How NOT to Lie with Visualization. Bernice E. Rogowitz, Lloyd A. Treinish (PDF).

How can you not love a paper with a title like this? I’d give it a prize for best marketing in the research papers design. This work is fully focussed on color use and perception but its implications extend beyond the scope of color mapping. This work was part of the development of one of the earlier data visualization systems called OpenDX developed by IBM which included a module called PRAVDA for assisted color mapping.

  • What’s in it? A detailed explanation of how the visual eye can be mislead if the wrong (color) mapping is used. Plus a thorough discussion of how to build effective color scales that take into account data distribution.
  • Why is it important? I still see a lot of people using color badly. By reading this I hope this number will get smaller and smaller. It is also an early example of how automatic computation and interaction can go happily together.
  • What can you learn? This paper will give you solid arguments about why mapping color badly is bad. Plus you will learn how to build effective color scales. On a side note, the same is true for every other visual feature you want to use.

The Eyes Have It: A Task by Data Type Taxonomy for Information Visualizations. Ben Shneiderman (PDF).

This is a funny paper. Ben has the ability to write a paper with absolute nonchalance and make it massively popular. It’s not too technical, neither too elaborated. He straightforwardly proposed a classification and the famous infovis mantra and it became one of the biggest classics of infovis. If I remember well I’ve heard him talking about this paper once and explaining how unexpected this success was.

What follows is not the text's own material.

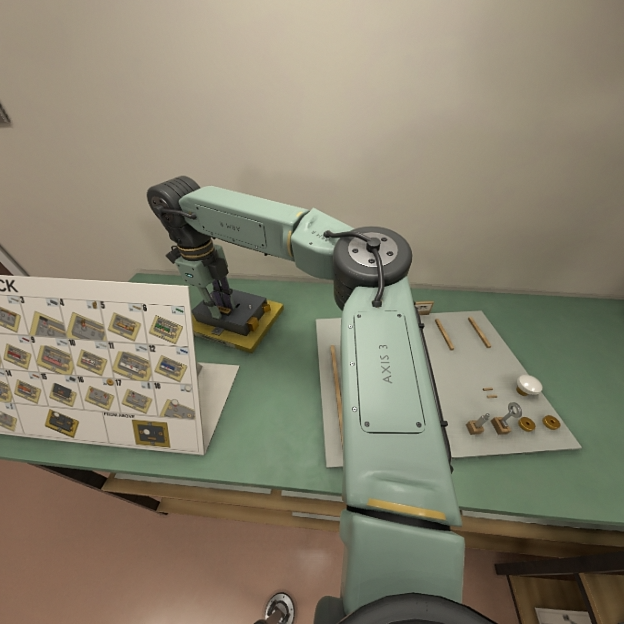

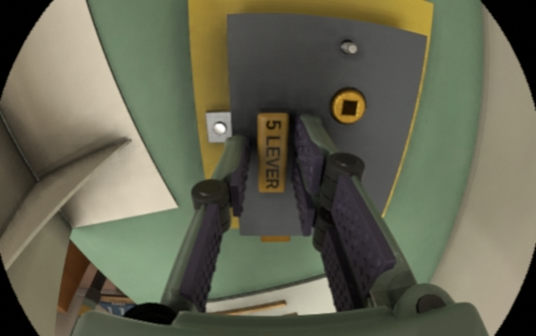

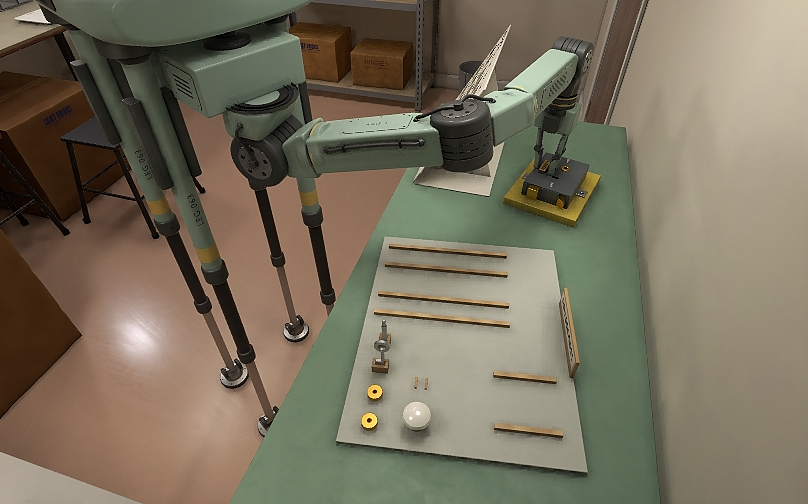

  • What’s in it? A classification of information visualization techniques according to data type. More importantly the explanation of the visual information seeking mantra: “overview first, zoom and filter, details on demand”.
  • Why is it important? The visual information seeking mantra has been the reference model for interactive visualization for 15 years. Hundreds of systems have been developed under this paradigm.
  • What can you learn? The classification by data type will help you mentally organize visual designs into classes (even if I must admit I am not a big fan of this classification). The visual information seeking mantra will guide you in designing and evaluating interactive visualizations: do you have an overview? zoom and filter capabilities? details on demand? tools to relate things? history facilities?

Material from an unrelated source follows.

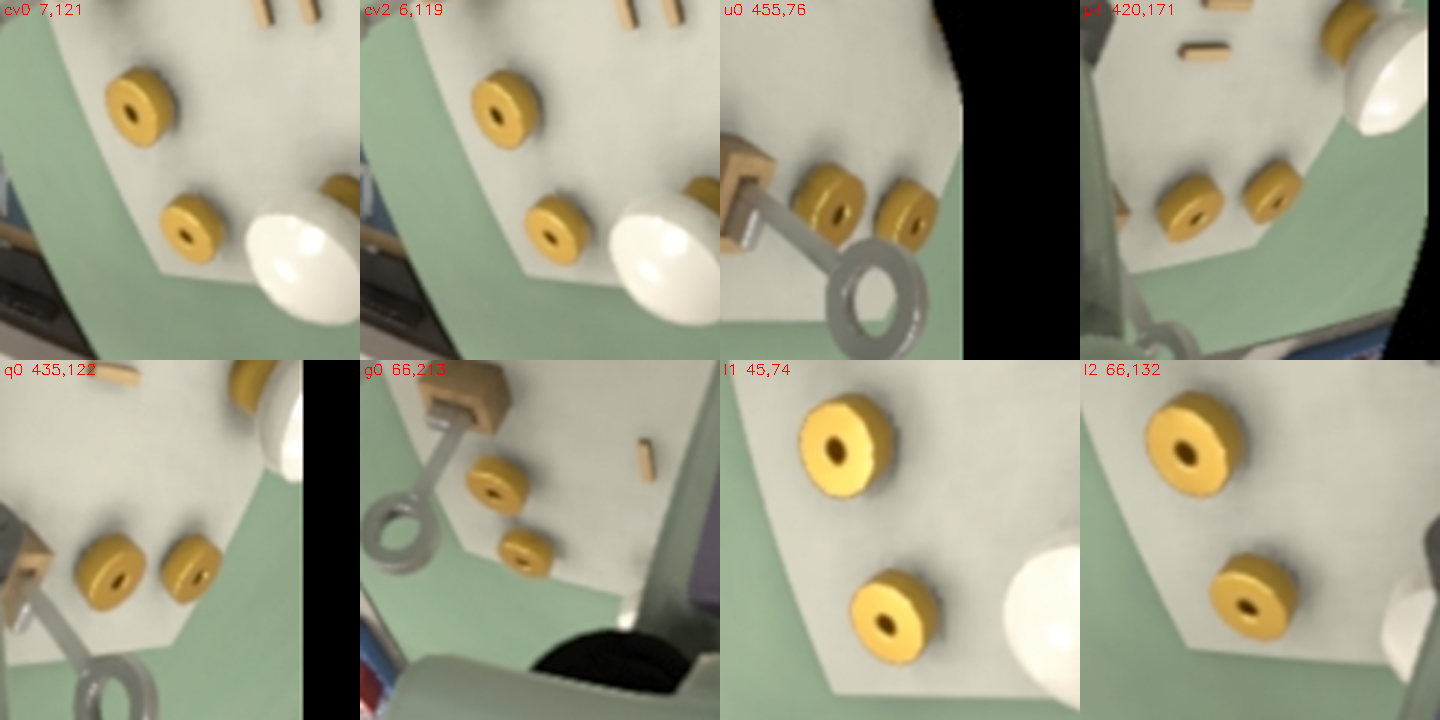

That’s all guys. Pufff … it’s been a marathon to write such a long and detailed list. That’s the best I could think of and I really really hope this will be tremendously helpful to you. Go on read them and feel free to expand the list. Please remember:

  • Let me know if something is not clear. I’d really love to help you.
  • Let me know if you don’t agree on something. I’d be happy to hear and learn from you.
  • If you have other papers to suggest, please do it!

Thanks a lot guys. Have fun with it.